Hypnotherapy can be very effective over a wide range of other issues ranging from addictions and phobias, shyness to exam stress.

Hypnotherapy has clinical, medical and dental applications too, including pain relief, pre and post operative rehearsal and the boosting of the immune system. In addition Hypnotherapy can be extremely effective over any condition that has an acknowledged psychological component, such as migraines and Irritable Bowel Syndrome.  

It is sometimes necessary to mention at this point that any Physical symptoms should be presented to your G.P. as a first point of call.  In practice, most GP's view hypnotherapy as a very useful adjunct to conventional treatment.

Those that visit their Hypnotherapist regularly, often find that it is beneficial to have a safe environment to explore issues that might have been unconsciously learned (but still exert an influence), and learn to find and enhance their own resources.  

In other words : To become more resourceful.

 

What happens?  

Most clinicians agree that during deep focused relaxation, your ability to absorb specific thoughts, feelings or imagery increases.

You are alert, but more readily accept information that your conscious, left hemisphere of your brain, may usually query or intellectually dispute, however positive it might be. 

In other words, the left side of your brain is led into a restful state by an induction. An induction might involve staring at a particular point, or a progressive physical relaxation, or even a monotonous monologue.

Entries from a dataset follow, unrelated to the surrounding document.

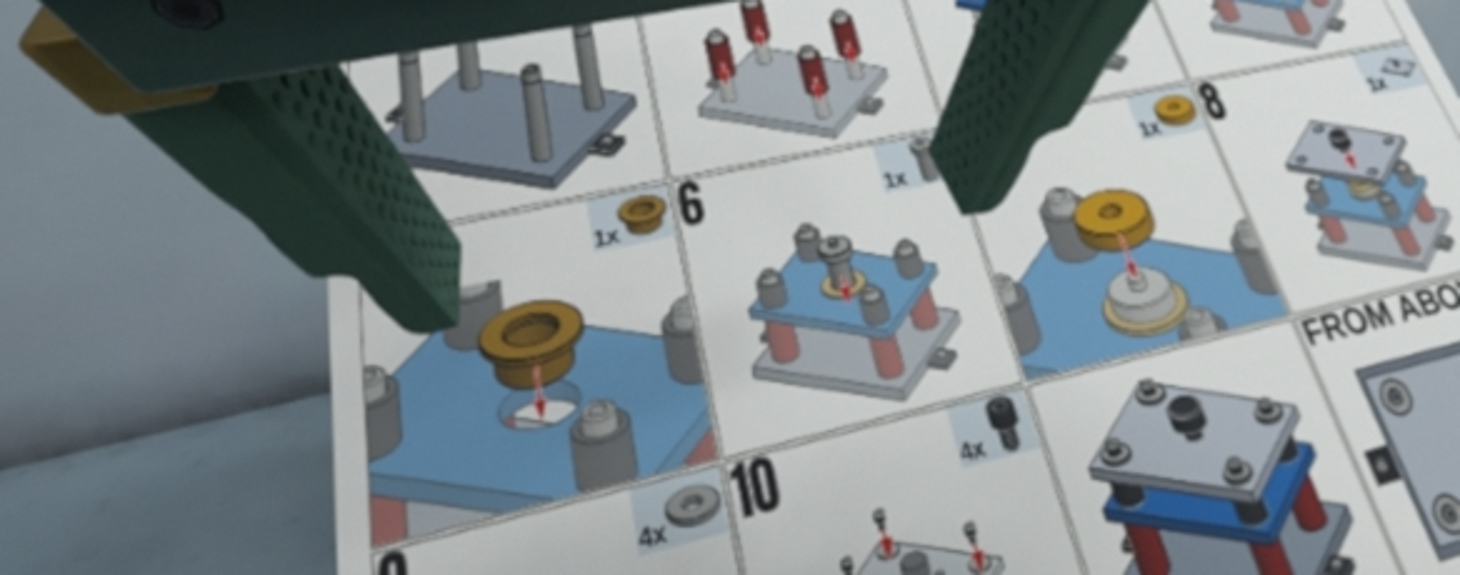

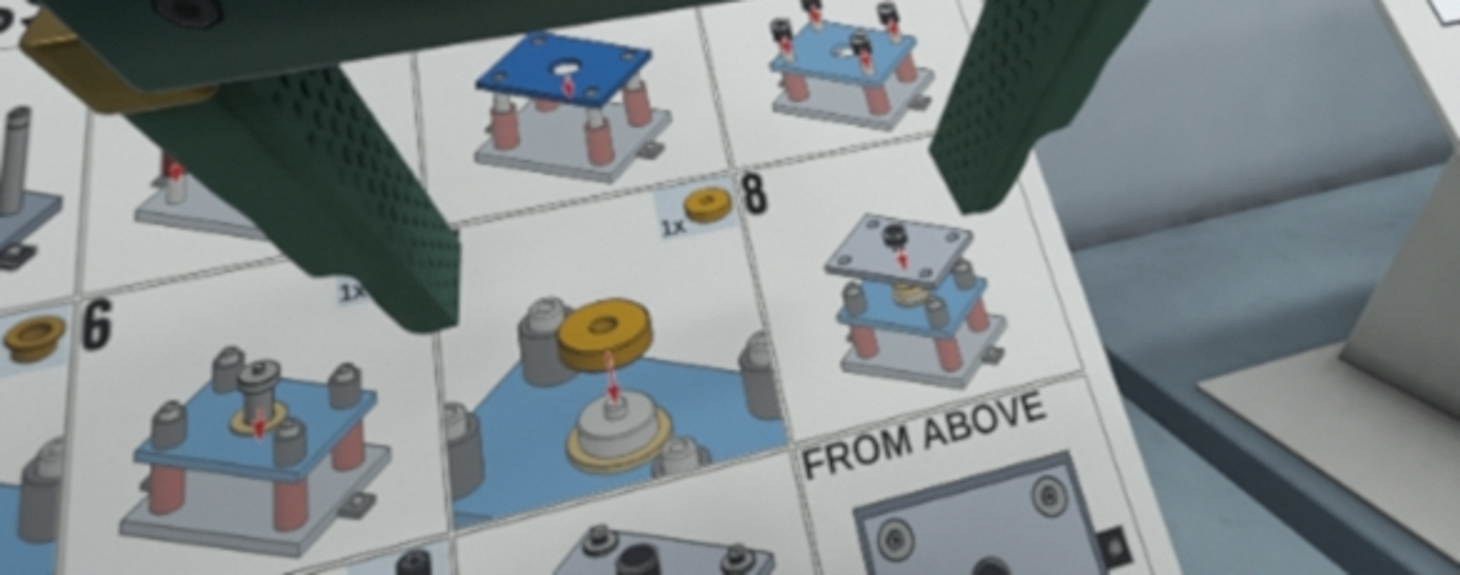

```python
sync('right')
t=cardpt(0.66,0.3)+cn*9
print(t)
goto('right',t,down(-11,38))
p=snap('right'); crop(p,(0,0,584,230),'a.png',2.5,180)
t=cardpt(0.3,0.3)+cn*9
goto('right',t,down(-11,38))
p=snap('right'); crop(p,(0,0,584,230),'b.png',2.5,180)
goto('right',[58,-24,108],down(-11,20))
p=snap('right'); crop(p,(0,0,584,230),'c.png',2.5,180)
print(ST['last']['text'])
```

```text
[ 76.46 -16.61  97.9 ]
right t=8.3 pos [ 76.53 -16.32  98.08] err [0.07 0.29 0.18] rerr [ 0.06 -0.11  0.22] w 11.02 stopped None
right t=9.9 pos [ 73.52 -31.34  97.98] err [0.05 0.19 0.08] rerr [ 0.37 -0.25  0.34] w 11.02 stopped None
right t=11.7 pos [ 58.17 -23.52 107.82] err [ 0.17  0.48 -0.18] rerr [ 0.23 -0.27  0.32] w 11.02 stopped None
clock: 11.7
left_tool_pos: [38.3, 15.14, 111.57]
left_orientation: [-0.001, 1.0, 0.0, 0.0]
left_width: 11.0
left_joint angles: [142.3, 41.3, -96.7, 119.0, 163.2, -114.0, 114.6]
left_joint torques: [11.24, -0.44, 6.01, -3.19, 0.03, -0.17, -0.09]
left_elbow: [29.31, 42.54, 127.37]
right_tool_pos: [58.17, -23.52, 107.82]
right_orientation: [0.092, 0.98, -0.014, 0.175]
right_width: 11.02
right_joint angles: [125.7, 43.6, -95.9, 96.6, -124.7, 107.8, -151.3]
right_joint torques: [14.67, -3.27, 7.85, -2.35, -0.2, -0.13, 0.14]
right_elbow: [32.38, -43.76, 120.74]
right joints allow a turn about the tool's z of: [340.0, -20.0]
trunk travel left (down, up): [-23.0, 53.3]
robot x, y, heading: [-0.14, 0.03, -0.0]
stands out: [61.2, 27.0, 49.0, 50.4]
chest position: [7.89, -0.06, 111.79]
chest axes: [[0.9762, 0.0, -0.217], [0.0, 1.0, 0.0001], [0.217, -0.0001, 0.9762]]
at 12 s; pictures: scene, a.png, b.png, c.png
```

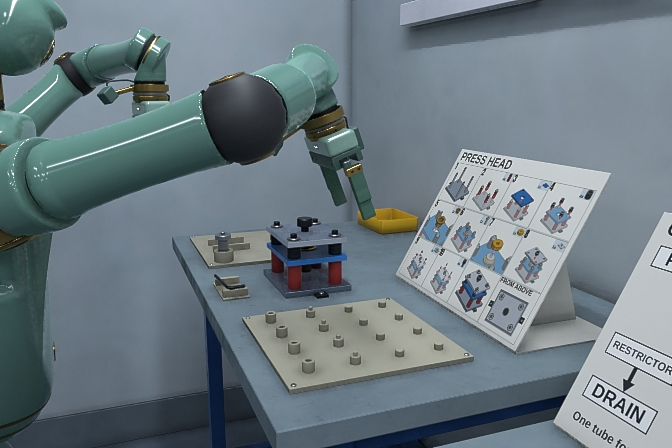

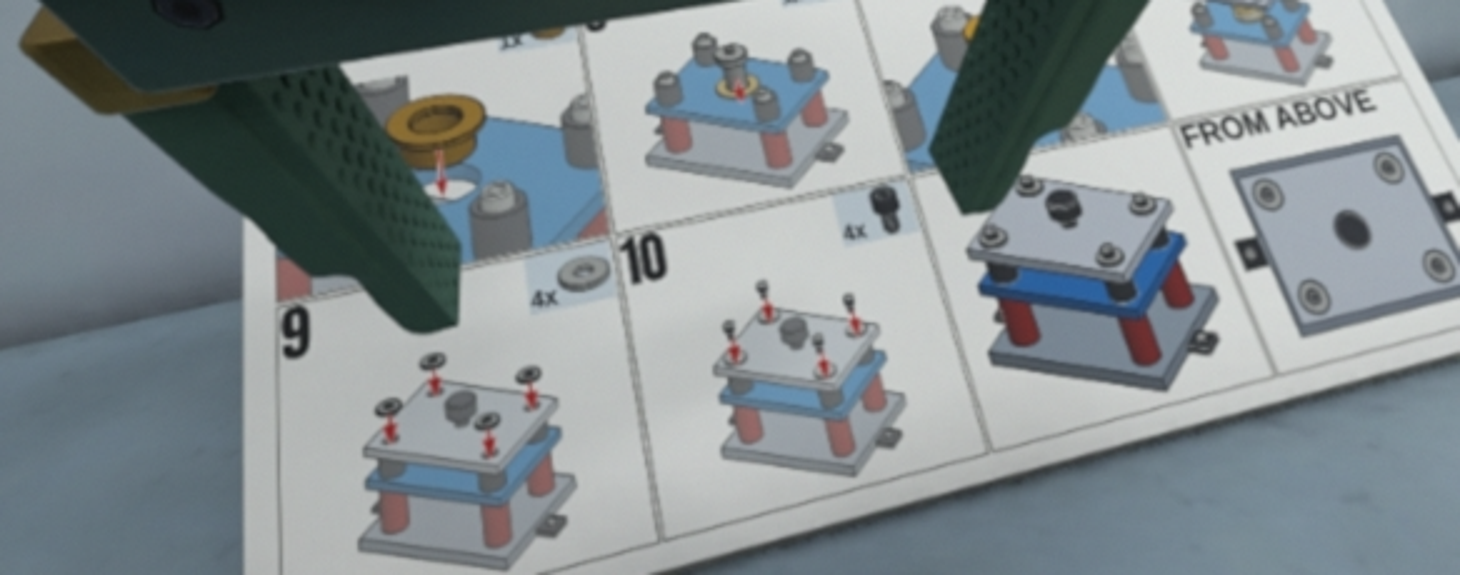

This allows your right side of your brain, which is associated with the subconscious to take over and run free, thereby making your unconscious resources available.

With training, people can hypnotize themselves. A person enters the hypnotic state when conditions are right. The hypnotherapist merely helps set those conditions.

Experiencing Hypnosis is a skill. All skills need practice to enable us to become more proficient. At first, some people can take time to experience even quite a light trance, whilst others can achieve that deeply relaxing state straight away.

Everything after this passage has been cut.